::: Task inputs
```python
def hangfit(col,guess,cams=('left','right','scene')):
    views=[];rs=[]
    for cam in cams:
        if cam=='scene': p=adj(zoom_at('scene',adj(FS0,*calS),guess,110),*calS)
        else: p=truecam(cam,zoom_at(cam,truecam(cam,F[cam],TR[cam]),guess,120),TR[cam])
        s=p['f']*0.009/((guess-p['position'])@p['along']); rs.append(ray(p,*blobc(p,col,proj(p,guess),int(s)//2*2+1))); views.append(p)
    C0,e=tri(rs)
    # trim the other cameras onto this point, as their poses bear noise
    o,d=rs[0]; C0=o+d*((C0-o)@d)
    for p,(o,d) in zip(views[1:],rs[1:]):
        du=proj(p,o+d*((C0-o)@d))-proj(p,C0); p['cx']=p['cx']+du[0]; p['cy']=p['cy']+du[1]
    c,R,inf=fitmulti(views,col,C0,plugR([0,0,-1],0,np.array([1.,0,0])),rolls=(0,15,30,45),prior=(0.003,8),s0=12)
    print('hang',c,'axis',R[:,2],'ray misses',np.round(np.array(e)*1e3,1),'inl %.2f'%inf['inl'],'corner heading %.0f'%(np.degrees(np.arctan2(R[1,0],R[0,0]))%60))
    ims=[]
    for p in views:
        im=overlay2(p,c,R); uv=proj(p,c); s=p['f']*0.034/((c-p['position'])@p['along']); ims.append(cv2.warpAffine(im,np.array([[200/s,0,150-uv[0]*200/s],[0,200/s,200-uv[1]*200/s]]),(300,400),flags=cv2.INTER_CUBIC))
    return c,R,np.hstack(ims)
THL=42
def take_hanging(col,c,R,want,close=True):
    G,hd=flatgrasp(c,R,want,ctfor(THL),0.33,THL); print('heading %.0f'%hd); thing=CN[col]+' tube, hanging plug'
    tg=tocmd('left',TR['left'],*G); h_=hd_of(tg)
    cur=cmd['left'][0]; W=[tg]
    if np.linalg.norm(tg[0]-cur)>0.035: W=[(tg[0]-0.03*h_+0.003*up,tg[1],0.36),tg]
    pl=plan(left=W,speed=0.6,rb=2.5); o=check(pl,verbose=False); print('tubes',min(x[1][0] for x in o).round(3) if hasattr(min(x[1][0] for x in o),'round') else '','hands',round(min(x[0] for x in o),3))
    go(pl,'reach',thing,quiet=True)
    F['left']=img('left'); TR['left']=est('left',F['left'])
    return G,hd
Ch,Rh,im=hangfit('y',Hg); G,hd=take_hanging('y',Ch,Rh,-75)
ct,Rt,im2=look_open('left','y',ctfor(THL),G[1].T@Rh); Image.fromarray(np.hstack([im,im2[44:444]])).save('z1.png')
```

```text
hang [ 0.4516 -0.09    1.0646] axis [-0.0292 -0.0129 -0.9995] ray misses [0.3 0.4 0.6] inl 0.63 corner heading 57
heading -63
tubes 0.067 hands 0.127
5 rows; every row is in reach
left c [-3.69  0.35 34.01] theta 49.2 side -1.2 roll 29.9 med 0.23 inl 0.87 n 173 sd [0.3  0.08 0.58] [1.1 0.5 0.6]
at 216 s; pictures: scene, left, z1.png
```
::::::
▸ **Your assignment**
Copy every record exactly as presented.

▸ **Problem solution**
```python
def hangfit(col,guess,cams=('left','right','scene')):
    views=[];rs=[]
    for cam in cams:
        if cam=='scene': p=adj(zoom_at('scene',adj(FS0,*calS),guess,110),*calS)
        else: p=truecam(cam,zoom_at(cam,truecam(cam,F[cam],TR[cam]),guess,120),TR[cam])
        s=p['f']*0.009/((guess-p['position'])@p['along']); rs.append(ray(p,*blobc(p,col,proj(p,guess),int(s)//2*2+1))); views.append(p)
    C0,e=tri(rs)
    # trim the other cameras onto this point, as their poses bear noise
    o,d=rs[0]; C0=o+d*((C0-o)@d)
    for p,(o,d) in zip(views[1:],rs[1:]):
        du=proj(p,o+d*((C0-o)@d))-proj(p,C0); p['cx']=p['cx']+du[0]; p['cy']=p['cy']+du[1]
    c,R,inf=fitmulti(views,col,C0,plugR([0,0,-1],0,np.array([1.,0,0])),rolls=(0,15,30,45),prior=(0.003,8),s0=12)
    print('hang',c,'axis',R[:,2],'ray misses',np.round(np.array(e)*1e3,1),'inl %.2f'%inf['inl'],'corner heading %.0f'%(np.degrees(np.arctan2(R[1,0],R[0,0]))%60))
    ims=[]
    for p in views:
        im=overlay2(p,c,R); uv=proj(p,c); s=p['f']*0.034/((c-p['position'])@p['along']); ims.append(cv2.warpAffine(im,np.array([[200/s,0,150-uv[0]*200/s],[0,200/s,200-uv[1]*200/s]]),(300,400),flags=cv2.INTER_CUBIC))
    return c,R,np.hstack(ims)
THL=42
def take_hanging(col,c,R,want,close=True):
    G,hd=flatgrasp(c,R,want,ctfor(THL),0.33,THL); print('heading %.0f'%hd); thing=CN[col]+' tube, hanging plug'
    tg=tocmd('left',TR['left'],*G); h_=hd_of(tg)
    cur=cmd['left'][0]; W=[tg]
    if np.linalg.norm(tg[0]-cur)>0.035: W=[(tg[0]-0.03*h_+0.003*up,tg[1],0.36),tg]
    pl=plan(left=W,speed=0.6,rb=2.5); o=check(pl,verbose=False); print('tubes',min(x[1][0] for x in o).round(3) if hasattr(min(x[1][0] for x in o),'round') else '','hands',round(min(x[0] for x in o),3))
    go(pl,'reach',thing,quiet=True)
    F['left']=img('left'); TR['left']=est('left',F['left'])
    return G,hd
Ch,Rh,im=hangfit('y',Hg); G,hd=take_hanging('y',Ch,Rh,-75)
ct,Rt,im2=look_open('left','y',ctfor(THL),G[1].T@Rh); Image.fromarray(np.hstack([im,im2[44:444]])).save('z1.png')
```

```text
hang [ 0.4516 -0.09    1.0646] axis [-0.0292 -0.0129 -0.9995] ray misses [0.3 0.4 0.6] inl 0.63 corner heading 57
heading -63
tubes 0.067 hands 0.127
5 rows; every row is in reach
left c [-3.69  0.35 34.01] theta 49.2 side -1.2 roll 29.9 med 0.23 inl 0.87 n 173 sd [0.3  0.08 0.58] [1.1 0.5 0.6]
at 216 s; pictures: scene, left, z1.png
```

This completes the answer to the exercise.